Alors que près de la moitié des systèmes cultivés sur terre se situent dans les zones arides, la sécurité alimentaire est sous la menace de leur dégradation. L’insécurité alimentaire qui en découle constitue un facteur majeur de pauvreté qui conduit partout à des instabilités sociales et politiques. Des terres dégradées mènent à des vies dégradées. L’ONU estime que la désertification, les pénuries d’eau et la baisse de la production agricole, pourraient entrainer la migration forcée de 50 à 700 millions de personnes d’ici à 2050.

La transition vers l’agroécologie est lancée

Avec l’extrême fragilité des systèmes alimentaires avérée par la crise du Covid-19, une seconde bonne nouvelle consiste en la reconnaissance progressive de l’agroécologie comme alternative. Son approche et ses méthodes alliant agronomie, écologie et social permettent de répondre aux besoins de la production agricole et alimentaire tout en évitant les effets délétères de l’agriculture conventionnelle. Les paysannes et les paysans qui pratiquent l’agroécologie sont des acteurs majeurs du maintien des patrimoines nourriciers tout en contribuant à la lutte contre le réchauffement climatique et la perte de la biodiversité. Elles et ils assurent une production alimentaire nutritive, la durabilité environnementale et une meilleure résilience socio-économique à l’échelle des territoires.
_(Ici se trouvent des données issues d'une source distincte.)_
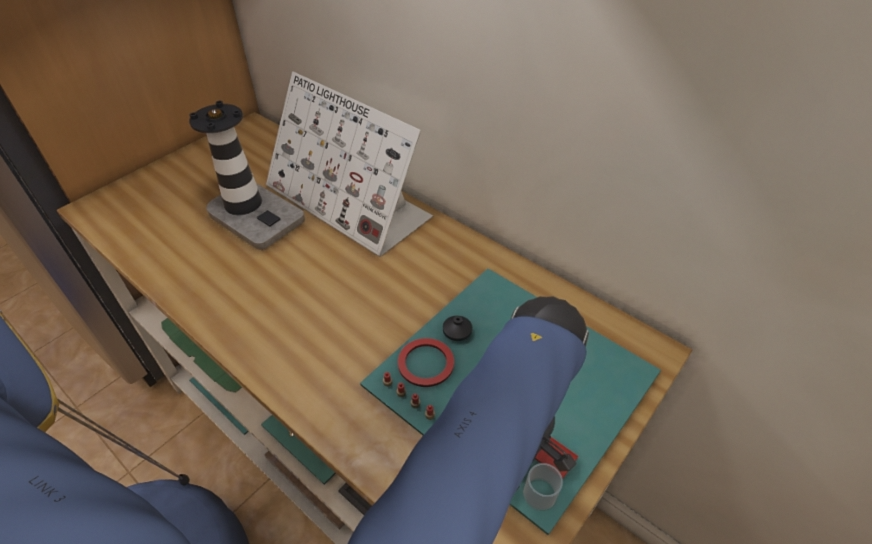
Alors qu’elle est hautement résiliente, l’agroécologie souffre surtout d’un manque de ressources financières et matérielles et d’un cadre institutionnel favorable. Cette situation est aggravée par la volatilité des prix agricoles et la spéculation des denrées sur les marchés‎ internationaux.

La transition écologique de l’agriculture est indispensable à la lutte contre la désertification et la dégradation des terres. Elle ne peut se faire sans les paysannes et les paysans qui pratiquent l’agroécologie et les politiques commerciales doivent les y aider, et non leur nuire. C’est urgent.